Would a DPO (Data Protection Officer) be able to reject my request on the basis that my signature is not at all what they have on file? (My photography is still recognizable from the one on their record though.)

  • 4
    Is there a particular reason you don't want to just use your old signature for this?
    – Richard
    May 30, 2022 at 14:49
  • 1
    I would like to not be using the old one for specific reasons, yes @Richard May 30, 2022 at 14:51
  • 4
    Because biting your tongue and using the old signature would be far and away the easiest solution, I mean. Even if it's for whatever reason unpalatable.
    – Richard
    May 30, 2022 at 14:53

2 Answers 2


The law, at section 52(4) Data Protection Act 2018 does not expressly require a signature. What is needed is confirmation of one's identity:

Where the controller has reasonable doubts about the identity of an individual making a request under section 45, 46 or 47, the controller may—

  • (a) request the provision of additional information to enable the controller to confirm the identity, and

  • (b) delay dealing with the request until the identity is confirmed.

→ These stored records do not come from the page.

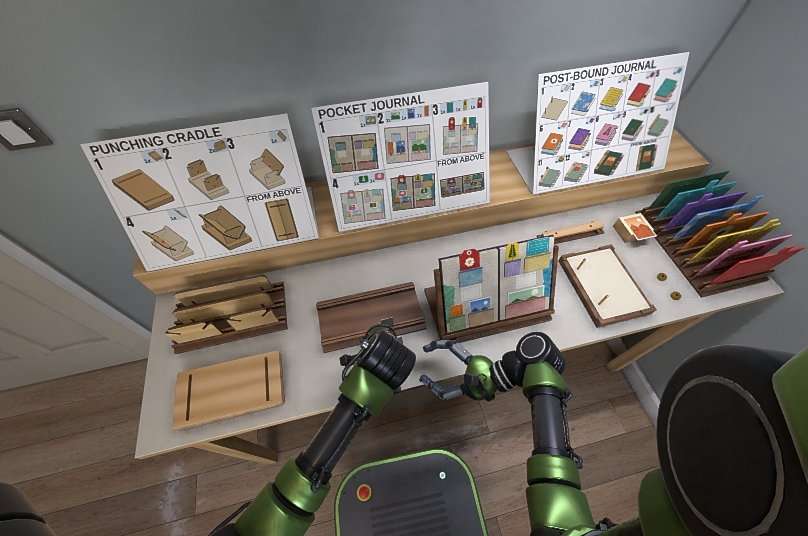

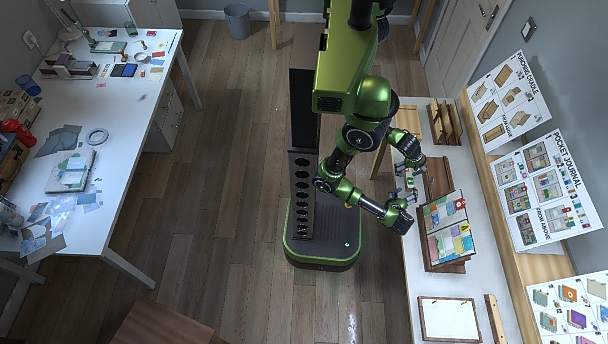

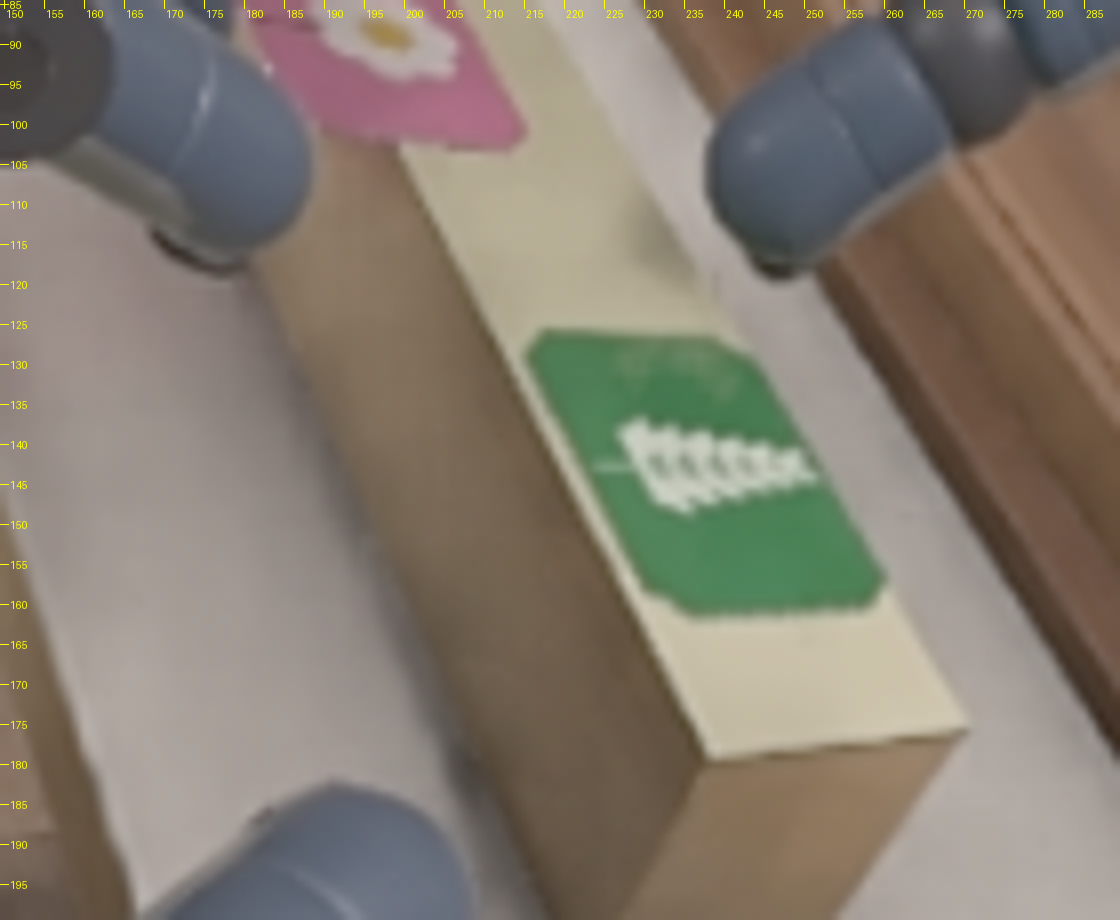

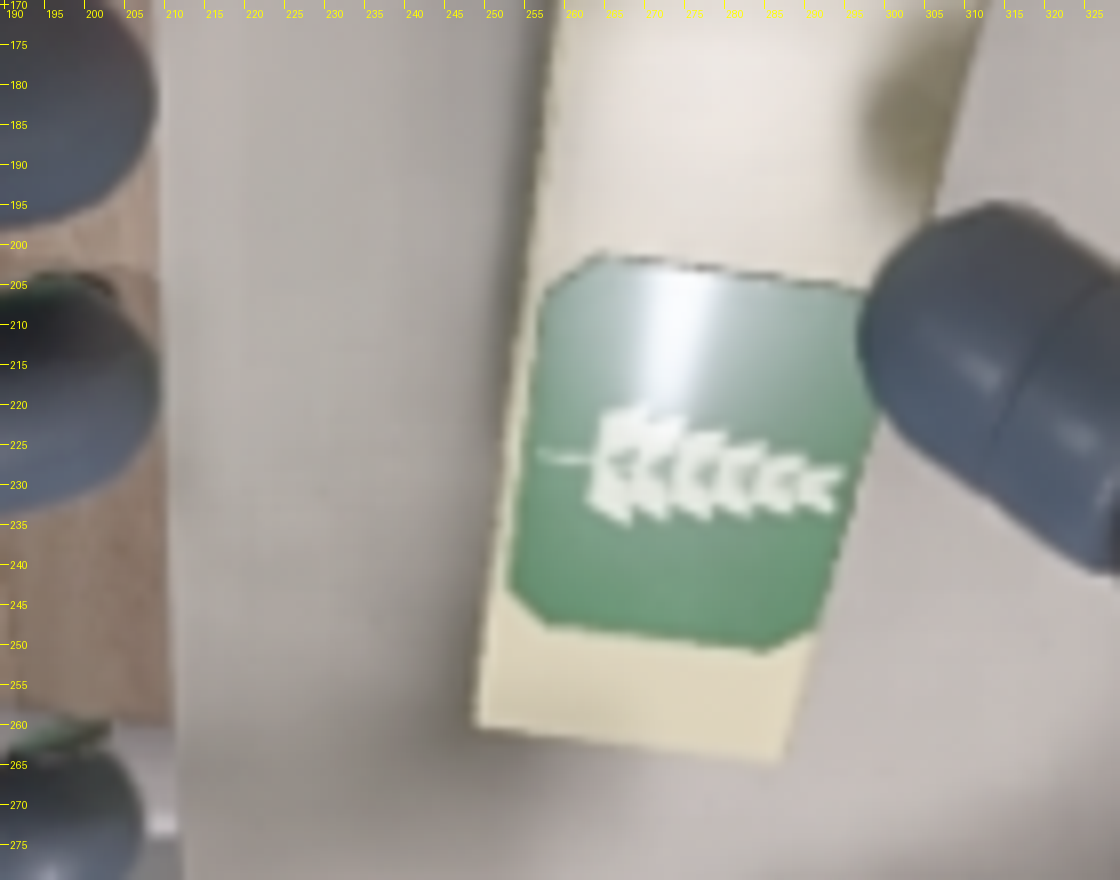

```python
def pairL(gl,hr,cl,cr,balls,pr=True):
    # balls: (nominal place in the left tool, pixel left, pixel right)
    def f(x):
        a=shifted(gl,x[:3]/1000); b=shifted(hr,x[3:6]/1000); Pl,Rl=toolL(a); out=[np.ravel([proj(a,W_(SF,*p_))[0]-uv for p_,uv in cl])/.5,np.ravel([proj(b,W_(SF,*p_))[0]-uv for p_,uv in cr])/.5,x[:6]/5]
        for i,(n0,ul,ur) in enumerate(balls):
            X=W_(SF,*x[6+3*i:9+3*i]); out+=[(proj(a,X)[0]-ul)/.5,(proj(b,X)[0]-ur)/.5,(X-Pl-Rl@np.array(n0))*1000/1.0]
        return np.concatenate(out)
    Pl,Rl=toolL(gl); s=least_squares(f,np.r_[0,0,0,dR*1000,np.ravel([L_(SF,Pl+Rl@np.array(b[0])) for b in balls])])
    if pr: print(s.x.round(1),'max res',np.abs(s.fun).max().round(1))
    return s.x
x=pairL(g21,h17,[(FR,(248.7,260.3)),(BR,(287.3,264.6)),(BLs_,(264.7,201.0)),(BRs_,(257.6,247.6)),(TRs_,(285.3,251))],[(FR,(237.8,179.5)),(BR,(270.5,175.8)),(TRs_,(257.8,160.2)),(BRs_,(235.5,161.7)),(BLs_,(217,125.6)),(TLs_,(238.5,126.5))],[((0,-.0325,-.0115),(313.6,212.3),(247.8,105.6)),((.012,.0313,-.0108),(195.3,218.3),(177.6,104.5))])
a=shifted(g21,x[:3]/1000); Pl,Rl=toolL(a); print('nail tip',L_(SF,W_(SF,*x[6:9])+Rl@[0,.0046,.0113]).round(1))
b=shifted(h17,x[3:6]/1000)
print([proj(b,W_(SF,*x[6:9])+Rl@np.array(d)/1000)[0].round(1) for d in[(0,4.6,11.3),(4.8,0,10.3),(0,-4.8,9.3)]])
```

One option is to submit the request with an explanation as to why your signature has changed and wait and see if the data controller comes back for additional information.

If you can't provide anything more, or they still won't process your request if you do, there's alway the option of appealing to the Information Commissioner's Office


If you're unable to reproduce your signature due to some disability (e.g. tremors due to Parkinson's, or amputation of your dominant hand), I'm sure that you can contact the data protection officer to find alternative means of identity verification.

Otherwise, things don't look so good. If there is a reasonable security measure, and you try to circumvent that security measure, that's quite suspicious. Someone who just prefers to not provide a signature is indistinguishable from an unauthorized requester who is unable to forge the signature.

You can of course ask for which purpose this signature is used. It might be used for potential comparison with existing signatures, but maybe it is just part of a written affirmation that you are the data subject.